NATO rejects Russia’s ‘dirty bomb’ allegations


Following key members of the military alliance, NATO on Monday denied Russia’s claim that Ukraine is planning to use a dirty bomb in a plan to smear Moscow.

“Spoke with US Secretary of Defense (Lloyd J. Austin) and UK Secretary of Defense (Ben Wallece) about Russia’s false claim that Ukraine is preparing to use a dirty bomb on its own territory,” Jens Stoltenberg, NATO’s secretary general, said on Twitter.

“NATO Allies reject this allegation. Russia must not use it as a pretext for escalation.

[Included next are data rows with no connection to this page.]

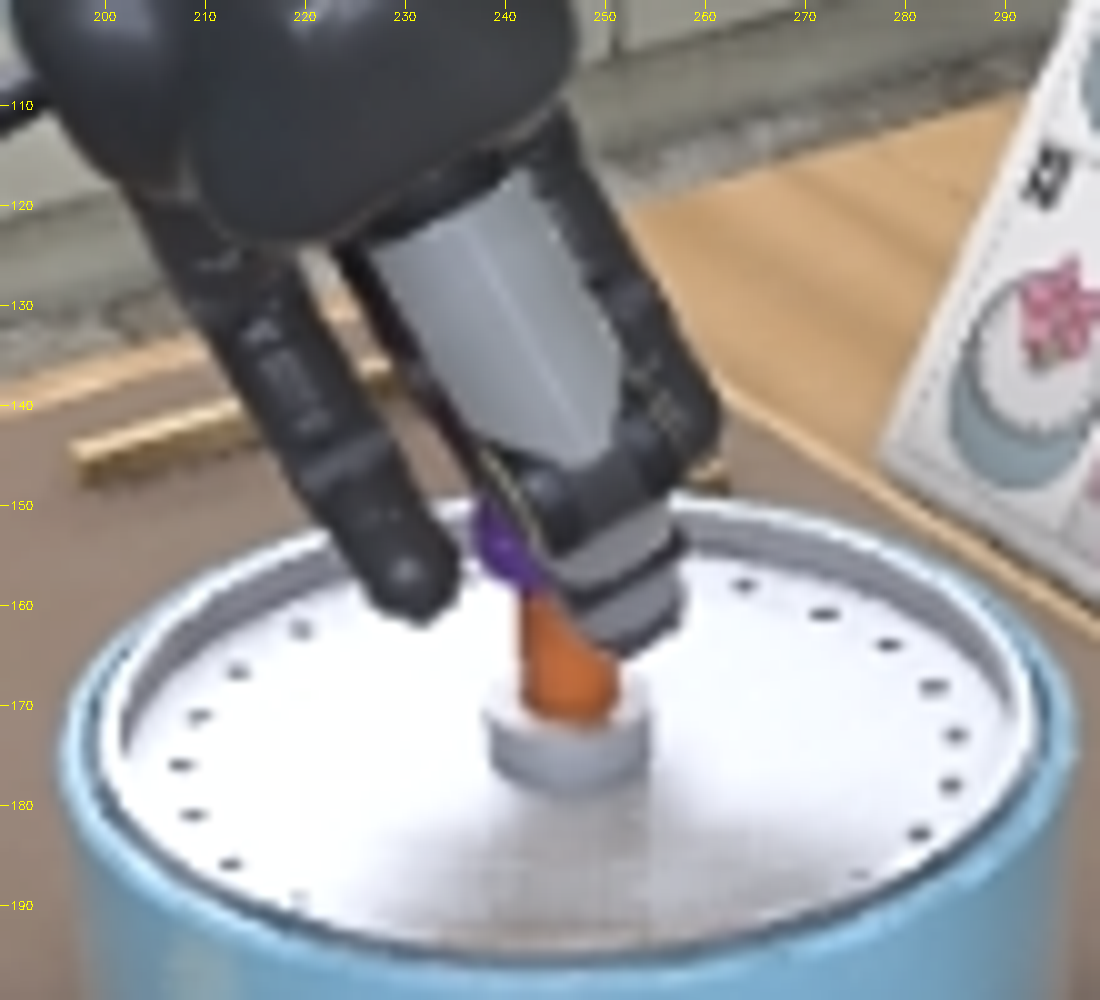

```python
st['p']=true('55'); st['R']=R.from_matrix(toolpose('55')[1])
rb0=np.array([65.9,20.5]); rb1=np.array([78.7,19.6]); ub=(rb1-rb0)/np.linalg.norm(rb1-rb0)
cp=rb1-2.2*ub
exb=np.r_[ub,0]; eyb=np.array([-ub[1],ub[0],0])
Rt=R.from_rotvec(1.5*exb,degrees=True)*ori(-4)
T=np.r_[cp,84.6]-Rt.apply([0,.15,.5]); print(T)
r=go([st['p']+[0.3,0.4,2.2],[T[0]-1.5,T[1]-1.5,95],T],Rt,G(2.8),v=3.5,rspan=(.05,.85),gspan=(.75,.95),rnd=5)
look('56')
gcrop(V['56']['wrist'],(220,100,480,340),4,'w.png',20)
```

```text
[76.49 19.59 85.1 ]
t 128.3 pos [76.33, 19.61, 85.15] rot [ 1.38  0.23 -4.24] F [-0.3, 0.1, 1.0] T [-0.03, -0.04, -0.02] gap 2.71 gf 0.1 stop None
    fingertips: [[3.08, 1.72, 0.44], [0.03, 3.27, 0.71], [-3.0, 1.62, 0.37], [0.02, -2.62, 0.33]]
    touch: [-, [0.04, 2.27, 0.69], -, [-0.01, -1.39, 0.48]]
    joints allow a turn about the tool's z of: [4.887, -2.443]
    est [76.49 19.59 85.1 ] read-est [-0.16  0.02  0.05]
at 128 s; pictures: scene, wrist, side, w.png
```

We remain steadfast in our support for Ukraine.”

Russia’s claims came during Russian Defense Minister Sergey Shoygu’s calls with his counterparts in several Western countries, including Austin.

In a joint statement on Sunday, the US, France, and the UK firmly rejected Moscow’s claims.

The statement said that after speaking with Shoygu at his request, the defense ministers of the three nations all rejected “Russia’s transparently false allegations” that Kyiv will use the bomb as a provocation.

Ukraine invited experts from the International Atomic Energy Agency (IAEA) to examine its facilities in light of Russia’s claim, the country’s top diplomat announced.

“In my call with IAEA Director-General Rafael Grossi, I officially invited the IAEA to urgently send experts to peaceful facilities in Ukraine which Russia deceitfully claims to be developing a dirty bomb. He agreed. Unlike Russia, Ukraine has always been and remains transparent. We have nothing to hide,” Ukrainian Foreign Minister Dmytro Kuleba said on Twitter.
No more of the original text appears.